Não tardaram as reacções de protesto por parte da Entidade Reguladora para a Comunicação Social (ERC), da Comissão para a Igualdade de Género (CIG), de um conjunto de editorialistas e jornalistas, de personalidades públicas e anónimas nas redes sociais, dando corpo a uma verdadeira onda de contestação.
Na senda da Declaração de Munique (1971), o Estatuto do Jornalista (1999) preconiza o respeito pela intimidade e vida privada, evitando, por exemplo, a exposição pública desnecessária por meio de “imagens que atinjam a dignidade das pessoas através da exploração da sua vulnerabilidade psicológica, emocional ou física” (artigo 14 § 2.d). A questão que se coloca nestas matérias é de saber até que ponto o interesse público se sobrepõe ao interesse privado. Por um lado, “uma imagem vale mais do que mil palavras”, diz-nos Confúcio. “Le poids des mots. Le choc des photos”, reza a divisa do semanário Paris-Match. Por outro, o respeito pela dignidade humana é um valor inalienável.

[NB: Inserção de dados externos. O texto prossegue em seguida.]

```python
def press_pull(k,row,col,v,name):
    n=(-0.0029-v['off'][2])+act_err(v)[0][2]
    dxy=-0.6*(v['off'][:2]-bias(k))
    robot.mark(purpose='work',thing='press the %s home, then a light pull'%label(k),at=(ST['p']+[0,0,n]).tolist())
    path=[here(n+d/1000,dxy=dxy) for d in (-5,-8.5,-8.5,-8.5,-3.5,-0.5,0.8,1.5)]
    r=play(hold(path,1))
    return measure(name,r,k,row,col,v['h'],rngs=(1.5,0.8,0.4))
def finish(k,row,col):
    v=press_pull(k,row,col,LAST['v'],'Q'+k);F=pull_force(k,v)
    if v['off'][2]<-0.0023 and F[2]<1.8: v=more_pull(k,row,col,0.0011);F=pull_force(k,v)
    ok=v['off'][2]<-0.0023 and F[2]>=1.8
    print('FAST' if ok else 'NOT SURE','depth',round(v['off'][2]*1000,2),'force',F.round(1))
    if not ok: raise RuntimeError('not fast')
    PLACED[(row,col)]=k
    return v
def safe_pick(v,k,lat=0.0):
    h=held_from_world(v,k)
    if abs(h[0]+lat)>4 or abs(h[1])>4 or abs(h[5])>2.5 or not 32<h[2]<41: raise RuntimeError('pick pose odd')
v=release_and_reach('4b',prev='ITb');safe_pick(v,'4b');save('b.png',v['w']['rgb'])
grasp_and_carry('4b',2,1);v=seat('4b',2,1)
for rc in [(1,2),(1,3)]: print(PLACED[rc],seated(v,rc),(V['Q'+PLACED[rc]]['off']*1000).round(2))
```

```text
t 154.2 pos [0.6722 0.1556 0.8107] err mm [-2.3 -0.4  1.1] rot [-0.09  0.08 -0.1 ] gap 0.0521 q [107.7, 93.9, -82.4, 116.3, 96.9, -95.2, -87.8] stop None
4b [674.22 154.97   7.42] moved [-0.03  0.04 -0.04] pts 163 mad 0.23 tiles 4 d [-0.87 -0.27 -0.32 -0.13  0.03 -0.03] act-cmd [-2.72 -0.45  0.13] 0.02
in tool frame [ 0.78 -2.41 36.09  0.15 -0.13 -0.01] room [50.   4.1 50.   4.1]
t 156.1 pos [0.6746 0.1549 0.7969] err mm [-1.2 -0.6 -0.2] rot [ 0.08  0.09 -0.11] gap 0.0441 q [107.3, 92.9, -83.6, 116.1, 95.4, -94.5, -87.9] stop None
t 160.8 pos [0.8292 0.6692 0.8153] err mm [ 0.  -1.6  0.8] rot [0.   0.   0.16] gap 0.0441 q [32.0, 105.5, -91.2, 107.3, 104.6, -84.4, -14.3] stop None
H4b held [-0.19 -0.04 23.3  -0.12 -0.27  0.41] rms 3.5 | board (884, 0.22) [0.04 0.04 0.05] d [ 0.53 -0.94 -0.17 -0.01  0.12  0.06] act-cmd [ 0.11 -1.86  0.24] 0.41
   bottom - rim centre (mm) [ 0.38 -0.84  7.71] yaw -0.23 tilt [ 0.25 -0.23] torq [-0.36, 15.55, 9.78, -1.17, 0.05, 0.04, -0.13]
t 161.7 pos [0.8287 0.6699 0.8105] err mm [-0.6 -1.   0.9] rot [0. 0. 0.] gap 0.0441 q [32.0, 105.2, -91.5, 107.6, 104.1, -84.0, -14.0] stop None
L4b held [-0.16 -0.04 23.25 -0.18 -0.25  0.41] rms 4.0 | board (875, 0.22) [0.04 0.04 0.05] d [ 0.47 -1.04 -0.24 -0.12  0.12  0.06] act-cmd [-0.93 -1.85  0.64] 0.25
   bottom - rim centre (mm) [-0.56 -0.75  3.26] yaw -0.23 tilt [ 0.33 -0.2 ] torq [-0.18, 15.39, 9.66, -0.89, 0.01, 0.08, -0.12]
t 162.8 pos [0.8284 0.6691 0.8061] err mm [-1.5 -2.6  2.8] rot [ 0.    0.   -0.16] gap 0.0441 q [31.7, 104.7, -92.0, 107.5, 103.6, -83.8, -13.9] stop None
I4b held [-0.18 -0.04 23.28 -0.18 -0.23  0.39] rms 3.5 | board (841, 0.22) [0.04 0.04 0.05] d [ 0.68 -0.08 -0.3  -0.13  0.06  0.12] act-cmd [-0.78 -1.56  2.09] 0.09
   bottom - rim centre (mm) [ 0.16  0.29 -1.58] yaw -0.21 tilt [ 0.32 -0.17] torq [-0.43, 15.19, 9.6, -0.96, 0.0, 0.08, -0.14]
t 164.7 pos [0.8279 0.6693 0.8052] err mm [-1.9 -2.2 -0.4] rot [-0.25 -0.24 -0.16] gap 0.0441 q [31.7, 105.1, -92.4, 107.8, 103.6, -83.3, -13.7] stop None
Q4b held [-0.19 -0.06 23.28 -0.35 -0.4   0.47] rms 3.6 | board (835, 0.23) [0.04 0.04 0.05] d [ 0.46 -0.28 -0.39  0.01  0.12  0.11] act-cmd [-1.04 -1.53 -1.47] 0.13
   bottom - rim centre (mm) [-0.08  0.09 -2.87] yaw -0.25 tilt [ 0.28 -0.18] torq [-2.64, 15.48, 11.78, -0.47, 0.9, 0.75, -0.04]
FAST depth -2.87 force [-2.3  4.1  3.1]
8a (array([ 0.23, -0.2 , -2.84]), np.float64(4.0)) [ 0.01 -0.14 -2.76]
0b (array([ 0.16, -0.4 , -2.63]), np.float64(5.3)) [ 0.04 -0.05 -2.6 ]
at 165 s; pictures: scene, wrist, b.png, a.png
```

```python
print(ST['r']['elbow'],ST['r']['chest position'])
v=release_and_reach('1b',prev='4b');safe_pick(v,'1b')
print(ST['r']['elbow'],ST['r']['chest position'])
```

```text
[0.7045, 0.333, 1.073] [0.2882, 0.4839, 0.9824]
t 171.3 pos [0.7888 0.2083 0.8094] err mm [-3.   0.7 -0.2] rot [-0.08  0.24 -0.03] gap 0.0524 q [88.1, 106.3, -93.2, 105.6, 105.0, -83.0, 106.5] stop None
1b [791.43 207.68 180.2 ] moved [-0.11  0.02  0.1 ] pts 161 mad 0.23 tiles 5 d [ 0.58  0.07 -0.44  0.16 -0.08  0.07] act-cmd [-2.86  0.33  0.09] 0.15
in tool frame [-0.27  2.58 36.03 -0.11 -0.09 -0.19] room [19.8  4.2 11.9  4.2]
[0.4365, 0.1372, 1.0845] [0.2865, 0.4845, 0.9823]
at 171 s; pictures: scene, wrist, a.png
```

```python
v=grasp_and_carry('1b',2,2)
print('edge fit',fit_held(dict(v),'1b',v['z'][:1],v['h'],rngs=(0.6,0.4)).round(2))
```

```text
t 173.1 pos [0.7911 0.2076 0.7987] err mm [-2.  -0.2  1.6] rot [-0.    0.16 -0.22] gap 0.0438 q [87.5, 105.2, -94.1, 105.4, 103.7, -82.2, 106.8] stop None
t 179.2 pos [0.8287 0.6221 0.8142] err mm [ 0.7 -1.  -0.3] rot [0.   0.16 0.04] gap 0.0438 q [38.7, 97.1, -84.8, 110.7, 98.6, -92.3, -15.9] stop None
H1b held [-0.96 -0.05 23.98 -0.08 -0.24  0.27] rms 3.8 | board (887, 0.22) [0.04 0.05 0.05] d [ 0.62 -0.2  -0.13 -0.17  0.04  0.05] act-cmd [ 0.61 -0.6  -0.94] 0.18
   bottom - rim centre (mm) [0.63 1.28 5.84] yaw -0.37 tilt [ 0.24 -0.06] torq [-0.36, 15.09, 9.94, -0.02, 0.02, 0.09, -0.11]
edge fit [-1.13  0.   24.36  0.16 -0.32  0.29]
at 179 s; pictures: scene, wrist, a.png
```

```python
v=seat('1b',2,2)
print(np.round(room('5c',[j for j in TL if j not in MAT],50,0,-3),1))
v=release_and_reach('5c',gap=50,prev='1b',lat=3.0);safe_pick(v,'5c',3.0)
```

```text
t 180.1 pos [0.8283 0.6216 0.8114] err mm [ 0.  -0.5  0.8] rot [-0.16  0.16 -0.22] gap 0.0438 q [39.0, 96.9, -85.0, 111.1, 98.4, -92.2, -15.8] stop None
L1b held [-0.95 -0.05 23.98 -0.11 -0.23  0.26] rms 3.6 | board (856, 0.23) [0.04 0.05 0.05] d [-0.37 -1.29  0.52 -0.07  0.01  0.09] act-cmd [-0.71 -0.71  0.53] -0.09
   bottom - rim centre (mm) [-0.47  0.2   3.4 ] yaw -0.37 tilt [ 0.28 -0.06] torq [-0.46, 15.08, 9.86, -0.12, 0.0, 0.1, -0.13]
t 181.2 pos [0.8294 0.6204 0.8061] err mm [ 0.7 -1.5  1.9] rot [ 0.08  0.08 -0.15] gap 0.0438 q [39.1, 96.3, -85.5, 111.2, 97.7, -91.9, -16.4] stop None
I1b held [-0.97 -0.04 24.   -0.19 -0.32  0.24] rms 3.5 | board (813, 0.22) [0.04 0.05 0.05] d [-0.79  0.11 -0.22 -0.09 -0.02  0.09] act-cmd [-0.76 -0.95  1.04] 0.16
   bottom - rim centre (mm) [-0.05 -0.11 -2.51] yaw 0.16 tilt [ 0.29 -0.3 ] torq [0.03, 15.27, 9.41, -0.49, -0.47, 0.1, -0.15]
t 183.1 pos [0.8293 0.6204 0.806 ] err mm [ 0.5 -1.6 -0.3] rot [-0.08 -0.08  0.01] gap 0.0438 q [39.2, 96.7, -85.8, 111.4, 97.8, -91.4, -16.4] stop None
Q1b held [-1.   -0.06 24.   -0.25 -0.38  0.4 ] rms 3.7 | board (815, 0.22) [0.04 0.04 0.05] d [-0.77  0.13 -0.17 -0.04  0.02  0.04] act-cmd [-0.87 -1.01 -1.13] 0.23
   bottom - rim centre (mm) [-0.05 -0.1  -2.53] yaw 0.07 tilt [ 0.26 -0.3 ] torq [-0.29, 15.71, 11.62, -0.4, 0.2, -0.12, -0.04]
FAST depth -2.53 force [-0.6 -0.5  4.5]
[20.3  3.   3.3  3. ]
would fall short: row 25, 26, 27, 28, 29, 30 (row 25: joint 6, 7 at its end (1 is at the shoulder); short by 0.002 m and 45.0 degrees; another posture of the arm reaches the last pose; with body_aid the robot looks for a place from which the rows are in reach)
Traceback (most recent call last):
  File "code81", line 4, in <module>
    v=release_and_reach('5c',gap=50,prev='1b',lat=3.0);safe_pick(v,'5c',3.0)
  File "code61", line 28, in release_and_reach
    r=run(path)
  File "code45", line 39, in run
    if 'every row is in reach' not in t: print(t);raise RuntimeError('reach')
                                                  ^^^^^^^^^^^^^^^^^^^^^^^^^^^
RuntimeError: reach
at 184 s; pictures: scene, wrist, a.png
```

Até que ponto foi/é lícito difundir as imagens – algumas delas premiadas – de Kim Phuc, a menina nua que foge ao bombardeamento com napalm da aldeia vietnamita de Trang Bang (1972), da agonia da adolescente colombiana Omayra Sanchez nos escombros de Armero-Guayabal (1985), da menina esquelética prostrada em Ayod, no Sudão, junto de um abutre (1993), de pessoas que saltam para a morte no World Trade Center (2001), da tortura de prisioneiros iraquianos na prisão de Abou-Ghraïb (2004) ou do menino sírio Aylan Kurdi morto numa praia turca (2015), para evocar apenas alguns casos mais mediáticos?
Não sou leitor do CM, nem faço parte das audiências da CMTV. Não me revejo nestes órgãos de comunicação social, mas concebo perfeitamente que haja quem com eles se identifique. Neste caso específico, considero escusada a publicação de um vídeo que a, a meu ver, não traz nenhum valor acrescentado em termos informativos e/ou de interesse público. Creio, todavia, que esta vaga de fundo contra os dois media de cariz mais sensacionalista constitui, até certo ponto, um rito de purificação social que as colectividades primitivas já consubstanciavam na cerimónia do bode expiatório: aquele que é imolado em expiação pelas faltas de todos.
Quando olhamos para a (in)dependência do nosso jornalismo político, económico e desportivo – mas também para as condições de trabalho cada vez mais precárias no sector – continua a ser um milagre quotidiano que ainda haja algum trabalho e alguns jornalistas de primeira água, no meio de tantos atropelos à deontologia (não respeito pela vida privada, falta de integridade e de independência, plágios, não respeito pela presunção de inocência, não diversificação das fontes, etc.). Embora saiba que estou a contracorrente, apetece-me dizer que, neste contexto, o mais fácil ainda é bater no Correio da Manhã.